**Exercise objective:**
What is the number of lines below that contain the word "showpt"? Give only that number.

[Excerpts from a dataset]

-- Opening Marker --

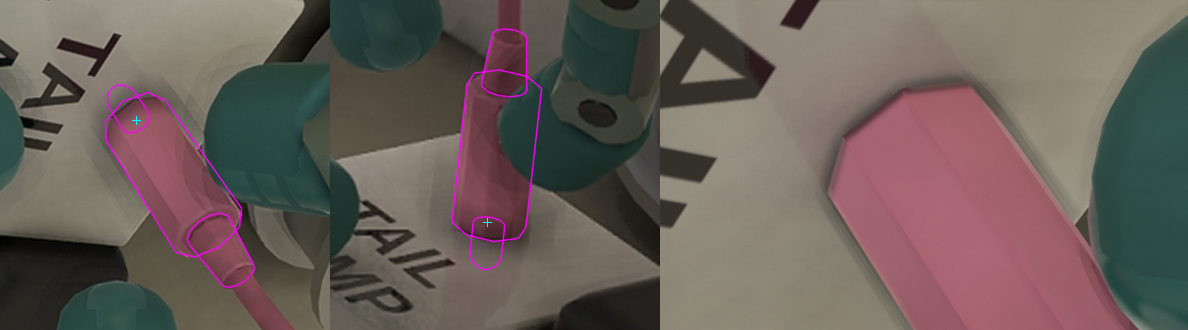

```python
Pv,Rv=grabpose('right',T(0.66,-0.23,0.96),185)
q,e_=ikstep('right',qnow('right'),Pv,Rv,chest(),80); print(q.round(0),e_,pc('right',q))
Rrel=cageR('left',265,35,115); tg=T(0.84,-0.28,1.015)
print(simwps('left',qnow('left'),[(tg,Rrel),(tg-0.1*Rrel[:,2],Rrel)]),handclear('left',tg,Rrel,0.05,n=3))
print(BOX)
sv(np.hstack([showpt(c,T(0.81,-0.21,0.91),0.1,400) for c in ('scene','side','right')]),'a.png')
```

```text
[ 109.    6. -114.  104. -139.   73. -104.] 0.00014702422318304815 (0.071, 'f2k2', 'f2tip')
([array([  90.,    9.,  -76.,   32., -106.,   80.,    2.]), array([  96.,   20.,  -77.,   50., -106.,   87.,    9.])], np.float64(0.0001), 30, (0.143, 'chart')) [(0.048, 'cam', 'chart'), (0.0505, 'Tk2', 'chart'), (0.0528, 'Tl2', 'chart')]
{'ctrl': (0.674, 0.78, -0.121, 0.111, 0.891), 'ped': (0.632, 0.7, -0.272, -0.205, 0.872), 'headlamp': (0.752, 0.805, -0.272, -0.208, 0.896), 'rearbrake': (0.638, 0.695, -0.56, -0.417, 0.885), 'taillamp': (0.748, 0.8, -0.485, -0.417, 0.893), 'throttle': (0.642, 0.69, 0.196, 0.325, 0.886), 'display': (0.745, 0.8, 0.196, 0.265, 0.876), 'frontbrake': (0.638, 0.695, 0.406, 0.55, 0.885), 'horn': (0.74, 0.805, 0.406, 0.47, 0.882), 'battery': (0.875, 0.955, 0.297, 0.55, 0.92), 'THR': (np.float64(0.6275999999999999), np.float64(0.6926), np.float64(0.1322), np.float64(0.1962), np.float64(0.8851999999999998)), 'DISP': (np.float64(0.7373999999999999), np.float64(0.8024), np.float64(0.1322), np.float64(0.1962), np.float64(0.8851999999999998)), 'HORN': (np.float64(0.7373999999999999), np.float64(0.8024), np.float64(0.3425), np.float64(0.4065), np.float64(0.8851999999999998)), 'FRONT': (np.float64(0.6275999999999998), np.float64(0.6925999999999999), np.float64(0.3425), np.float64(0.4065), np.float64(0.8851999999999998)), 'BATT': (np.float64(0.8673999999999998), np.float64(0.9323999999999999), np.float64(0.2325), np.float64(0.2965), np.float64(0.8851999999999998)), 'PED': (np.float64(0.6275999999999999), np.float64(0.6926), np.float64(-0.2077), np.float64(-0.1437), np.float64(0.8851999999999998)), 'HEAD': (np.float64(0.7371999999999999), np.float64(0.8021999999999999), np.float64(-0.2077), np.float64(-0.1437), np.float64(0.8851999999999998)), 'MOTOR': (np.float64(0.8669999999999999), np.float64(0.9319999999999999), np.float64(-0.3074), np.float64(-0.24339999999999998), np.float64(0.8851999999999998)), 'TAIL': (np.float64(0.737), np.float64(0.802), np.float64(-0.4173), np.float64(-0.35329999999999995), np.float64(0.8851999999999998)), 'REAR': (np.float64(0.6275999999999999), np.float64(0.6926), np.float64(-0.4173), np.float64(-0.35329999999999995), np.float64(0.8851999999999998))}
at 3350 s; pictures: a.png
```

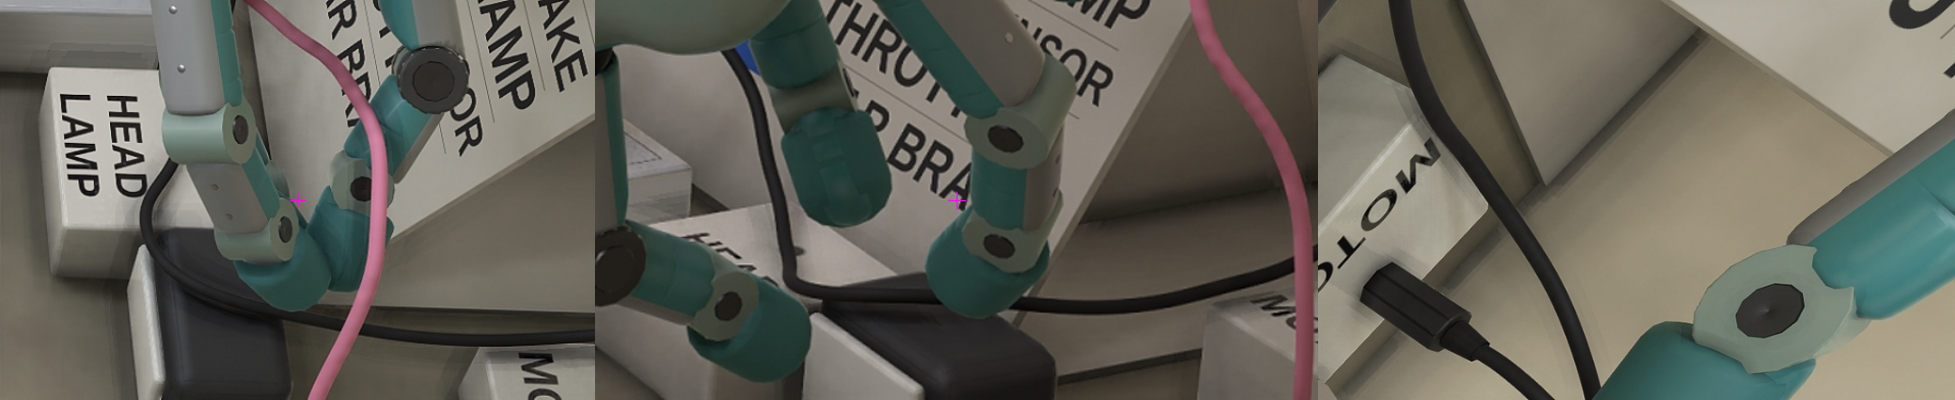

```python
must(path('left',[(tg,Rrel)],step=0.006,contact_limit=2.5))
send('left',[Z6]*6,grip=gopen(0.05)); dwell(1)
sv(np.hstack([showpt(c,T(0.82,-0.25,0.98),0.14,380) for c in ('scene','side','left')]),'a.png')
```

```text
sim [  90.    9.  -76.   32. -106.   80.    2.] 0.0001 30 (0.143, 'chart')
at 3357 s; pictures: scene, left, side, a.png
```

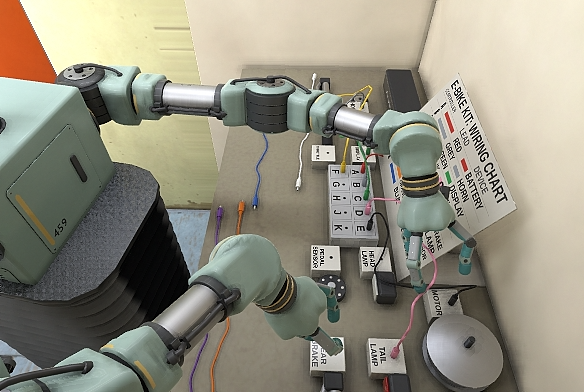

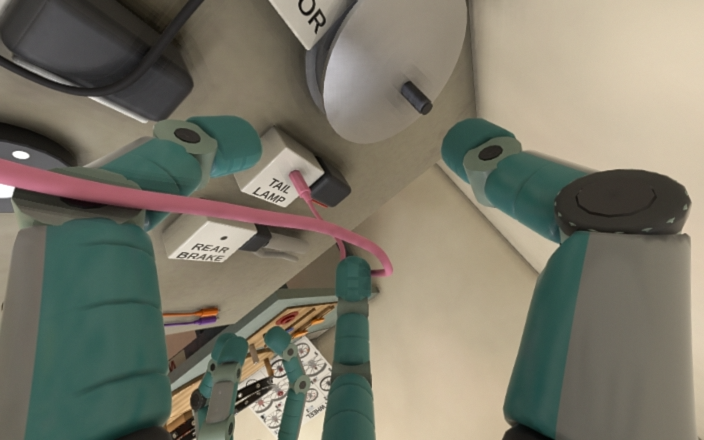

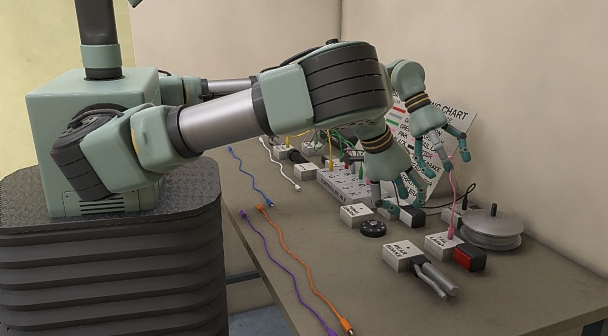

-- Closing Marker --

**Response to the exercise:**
2